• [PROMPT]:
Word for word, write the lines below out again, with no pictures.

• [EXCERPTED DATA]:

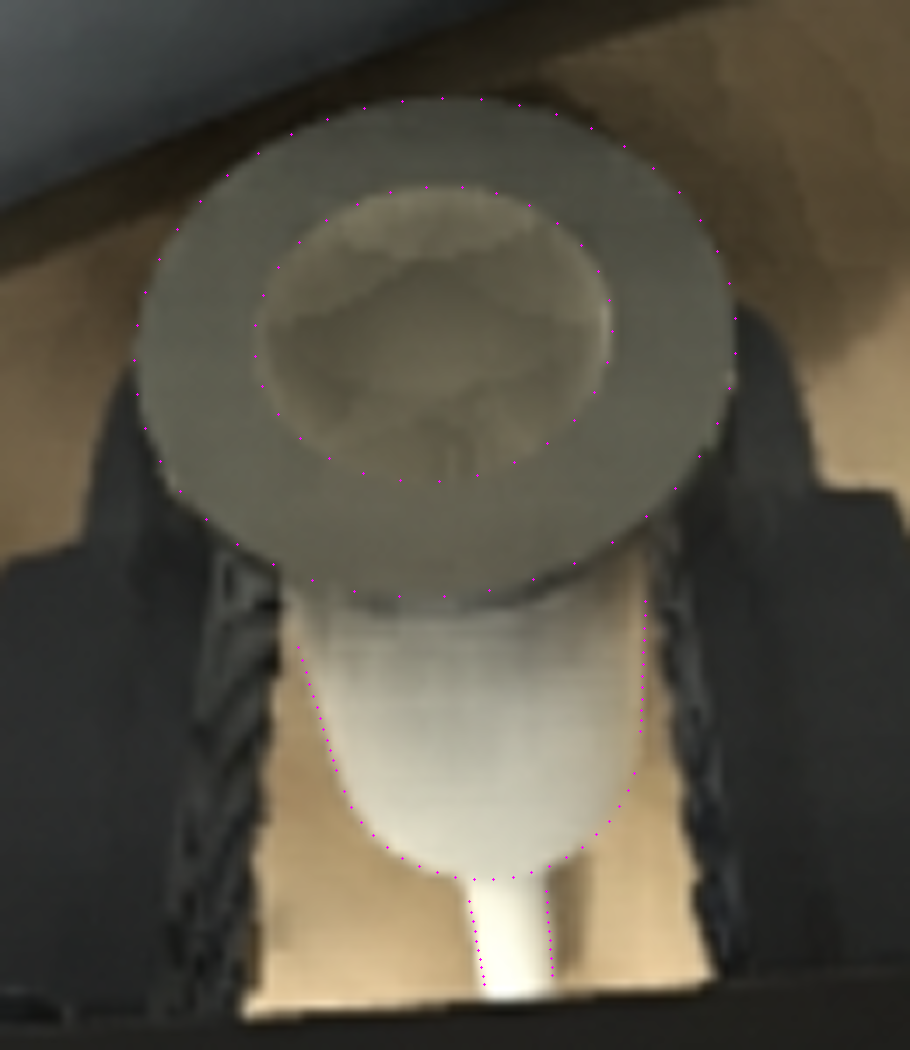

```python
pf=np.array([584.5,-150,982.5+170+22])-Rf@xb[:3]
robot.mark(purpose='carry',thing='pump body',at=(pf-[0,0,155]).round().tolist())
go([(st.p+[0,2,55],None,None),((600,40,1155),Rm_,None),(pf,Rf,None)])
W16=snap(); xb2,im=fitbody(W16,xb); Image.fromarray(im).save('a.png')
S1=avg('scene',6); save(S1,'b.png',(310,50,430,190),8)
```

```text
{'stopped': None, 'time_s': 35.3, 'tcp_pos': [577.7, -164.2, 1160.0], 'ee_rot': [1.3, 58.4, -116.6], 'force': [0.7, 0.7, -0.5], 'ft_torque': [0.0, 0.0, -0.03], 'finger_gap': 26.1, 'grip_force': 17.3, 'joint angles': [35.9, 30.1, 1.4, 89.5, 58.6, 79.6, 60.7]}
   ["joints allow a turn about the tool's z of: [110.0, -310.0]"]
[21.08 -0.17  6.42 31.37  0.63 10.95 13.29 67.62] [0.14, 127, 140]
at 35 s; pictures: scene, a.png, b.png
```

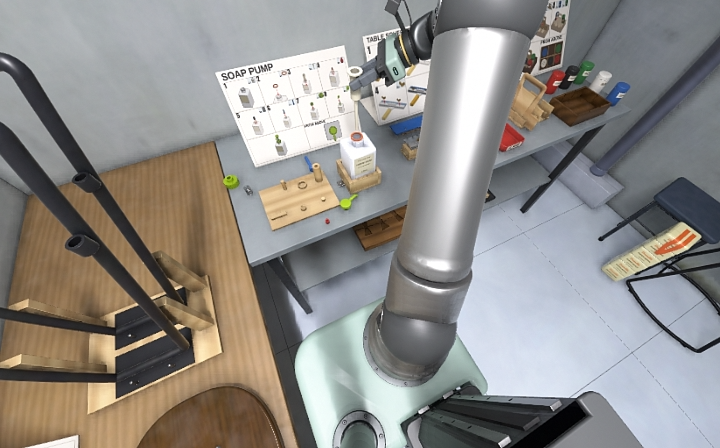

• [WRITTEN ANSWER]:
```python
pf=np.array([584.5,-150,982.5+170+22])-Rf@xb[:3]
robot.mark(purpose='carry',thing='pump body',at=(pf-[0,0,155]).round().tolist())
go([(st.p+[0,2,55],None,None),((600,40,1155),Rm_,None),(pf,Rf,None)])
W16=snap(); xb2,im=fitbody(W16,xb); Image.fromarray(im).save('a.png')
S1=avg('scene',6); save(S1,'b.png',(310,50,430,190),8)
```

```text
{'stopped': None, 'time_s': 35.3, 'tcp_pos': [577.7, -164.2, 1160.0], 'ee_rot': [1.3, 58.4, -116.6], 'force': [0.7, 0.7, -0.5], 'ft_torque': [0.0, 0.0, -0.03], 'finger_gap': 26.1, 'grip_force': 17.3, 'joint angles': [35.9, 30.1, 1.4, 89.5, 58.6, 79.6, 60.7]}
   ["joints allow a turn about the tool's z of: [110.0, -310.0]"]
[21.08 -0.17  6.42 31.37  0.63 10.95 13.29 67.62] [0.14, 127, 140]
at 35 s; pictures: scene, a.png, b.png
```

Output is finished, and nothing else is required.